Someone on another thread asked about Schnell's book, Thirty Years a Watchtower Slave. I have a copy of it, but hadn't looked at in many years. I reviewed it again, and understand its importance better now that I know more about the JW history.
Let me summarize some of the information that struck me.
William Schnell was born of a German immigrent family in 1905. In 1914, his family took a trip to Germany. Because his father was not a US citizen the family could not return to the states. In 1921, Schnell became a Bible Student (former name for JWs). He writes that at that time the congregations followed many of Russell's ideas. The members had Bible studies, not book studies. Charity for both poor members and outsiders was encouraged and practiced. Preaching was encouraged, but time was not counted and quotas were not set. The elders were elected locally, with no input, approval, or disapproval coming from a central headquarters. Individuality of expression was encouraged, and each congregation had a great deal of autonomy.
In 1925, Schnell joined the German Bethel. At the same time that the organization was preaching the end of the world by the end of 1925, they were building and expanding their printing facilities in preparation for expansion when the end did not come. Some of the brothers noted this discrepency.
Schnell points out that 1925-26 were pivotal years. At that time, the organization set out to change all the characteristics of the congregations I described above. Quotas, reporting time, book studies, central control and approval were all instituted in those two years. Congregations that balked at the new requirement, were systematicly destroyed.

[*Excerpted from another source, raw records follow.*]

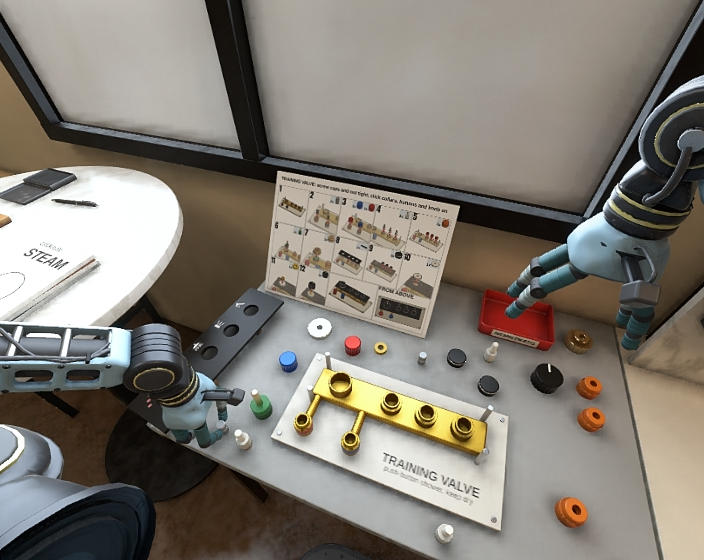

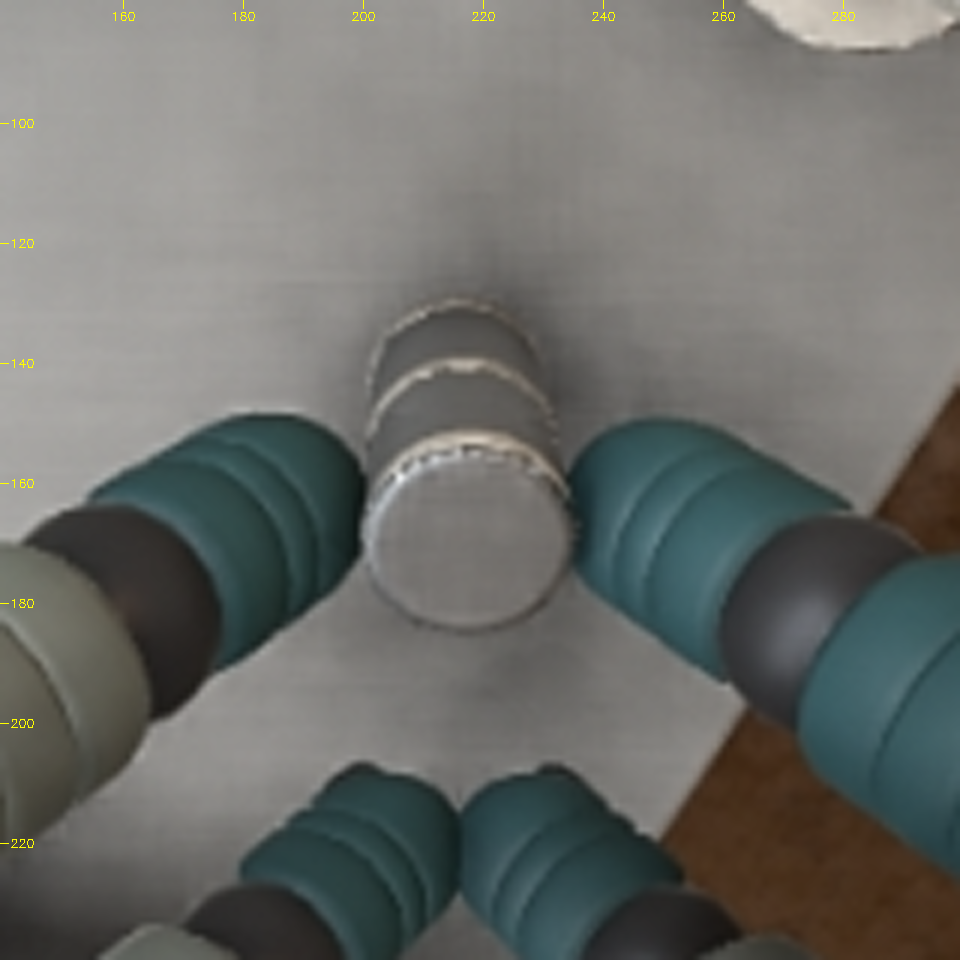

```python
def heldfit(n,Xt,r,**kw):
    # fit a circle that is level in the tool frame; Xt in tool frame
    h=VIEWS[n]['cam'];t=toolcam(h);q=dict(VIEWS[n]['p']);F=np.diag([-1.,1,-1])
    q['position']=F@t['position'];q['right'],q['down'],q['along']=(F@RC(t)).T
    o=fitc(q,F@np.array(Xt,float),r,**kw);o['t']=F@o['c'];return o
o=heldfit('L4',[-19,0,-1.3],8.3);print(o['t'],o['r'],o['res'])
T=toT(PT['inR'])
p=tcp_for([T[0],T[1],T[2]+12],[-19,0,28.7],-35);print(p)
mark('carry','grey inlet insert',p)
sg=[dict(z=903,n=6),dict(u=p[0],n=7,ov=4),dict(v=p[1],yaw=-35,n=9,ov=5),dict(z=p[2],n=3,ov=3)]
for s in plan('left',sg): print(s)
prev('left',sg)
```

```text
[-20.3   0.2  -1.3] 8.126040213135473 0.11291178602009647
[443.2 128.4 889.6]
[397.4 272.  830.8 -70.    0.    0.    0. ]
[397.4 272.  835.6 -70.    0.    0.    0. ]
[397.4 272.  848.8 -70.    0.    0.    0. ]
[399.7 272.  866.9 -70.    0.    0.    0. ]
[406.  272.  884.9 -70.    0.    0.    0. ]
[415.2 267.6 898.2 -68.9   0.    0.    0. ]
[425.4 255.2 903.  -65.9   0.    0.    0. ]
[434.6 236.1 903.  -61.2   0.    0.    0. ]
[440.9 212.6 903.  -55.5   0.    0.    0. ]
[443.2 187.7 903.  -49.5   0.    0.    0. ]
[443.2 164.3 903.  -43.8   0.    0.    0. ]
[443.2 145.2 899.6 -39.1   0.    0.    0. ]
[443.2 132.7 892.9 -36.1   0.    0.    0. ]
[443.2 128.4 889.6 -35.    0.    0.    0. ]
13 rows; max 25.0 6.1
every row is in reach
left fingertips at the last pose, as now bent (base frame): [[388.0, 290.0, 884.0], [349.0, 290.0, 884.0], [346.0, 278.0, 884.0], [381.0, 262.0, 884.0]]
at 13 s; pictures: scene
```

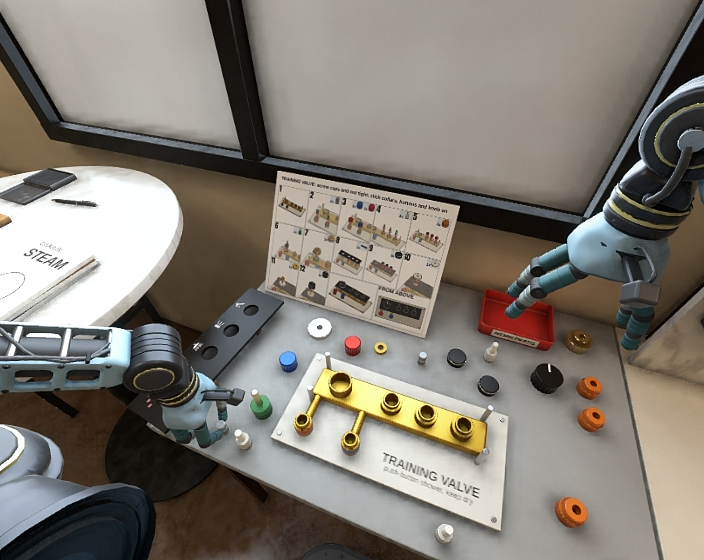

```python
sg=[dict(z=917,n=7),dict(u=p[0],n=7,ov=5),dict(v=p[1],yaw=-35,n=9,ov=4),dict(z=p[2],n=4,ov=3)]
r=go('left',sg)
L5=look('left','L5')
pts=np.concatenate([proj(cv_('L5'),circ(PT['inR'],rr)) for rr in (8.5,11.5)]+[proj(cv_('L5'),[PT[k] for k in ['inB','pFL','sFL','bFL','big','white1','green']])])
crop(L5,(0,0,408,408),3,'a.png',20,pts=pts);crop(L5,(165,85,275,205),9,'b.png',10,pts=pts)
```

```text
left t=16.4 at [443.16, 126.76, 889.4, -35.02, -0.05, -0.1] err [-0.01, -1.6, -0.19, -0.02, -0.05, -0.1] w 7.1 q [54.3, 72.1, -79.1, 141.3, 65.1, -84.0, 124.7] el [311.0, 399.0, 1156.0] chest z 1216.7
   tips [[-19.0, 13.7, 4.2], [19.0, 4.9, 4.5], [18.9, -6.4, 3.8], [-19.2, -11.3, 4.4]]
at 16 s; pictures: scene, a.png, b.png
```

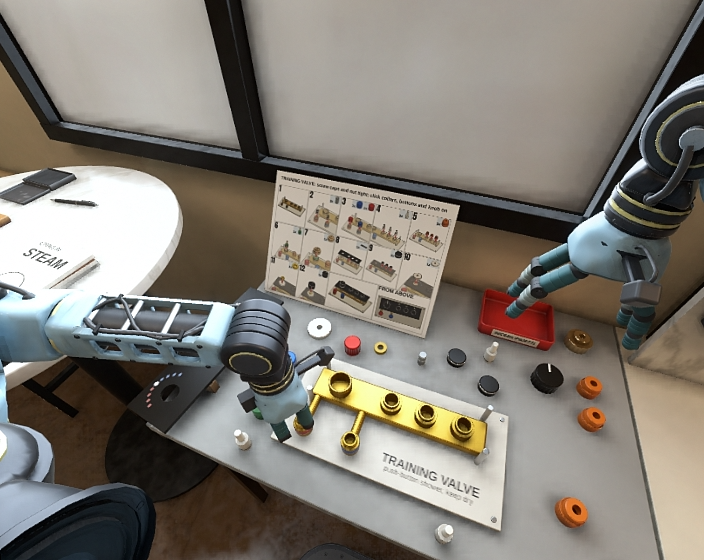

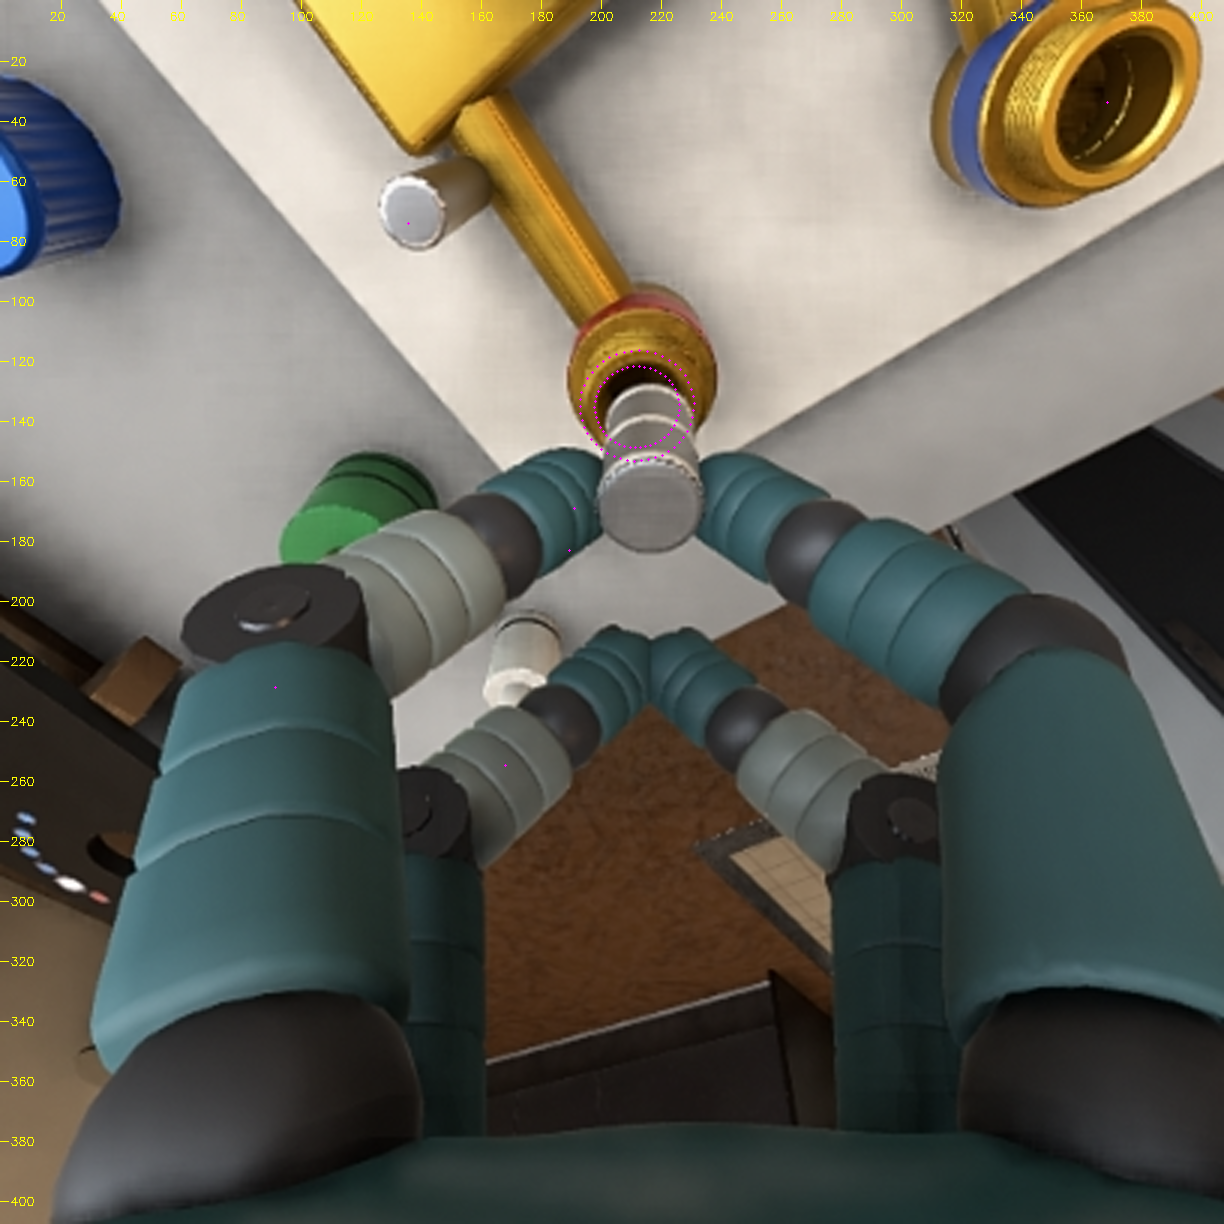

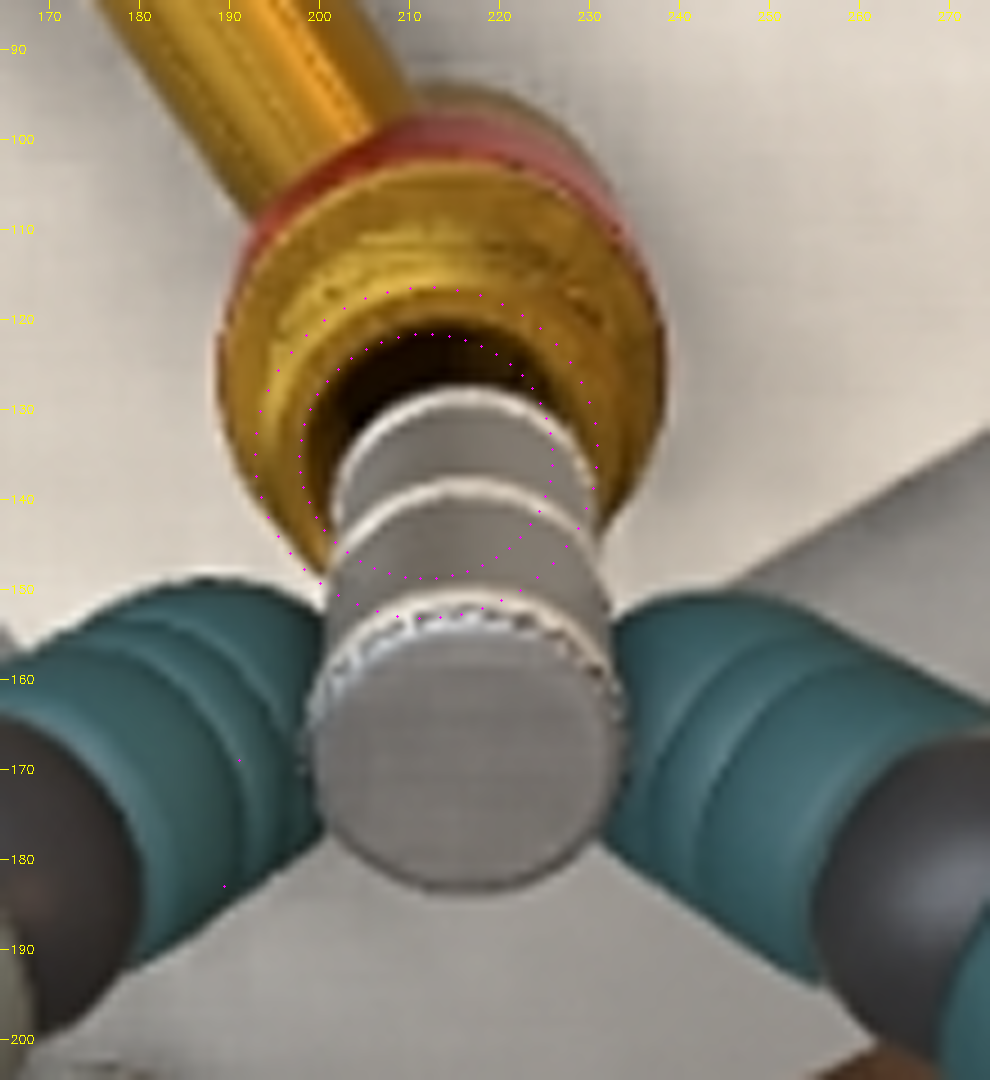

This apparently was the time that beards were outlawed. Schnell over heard a conversation between the Bethel overseer and Rutherford. The overseer asked Rutherford for one more modern printing press. Rutherford thought for a minute and said he would if the overseer would shave his beard. The overseer went away and came back a few minutes clean shaven. According to Schnell, Rutherford's "no beard" policy was because Russell had a beard, and Rutherford wanted to get rid of everything that reminded people of Russell.
There is much more to the book, but these are the parts that struck me.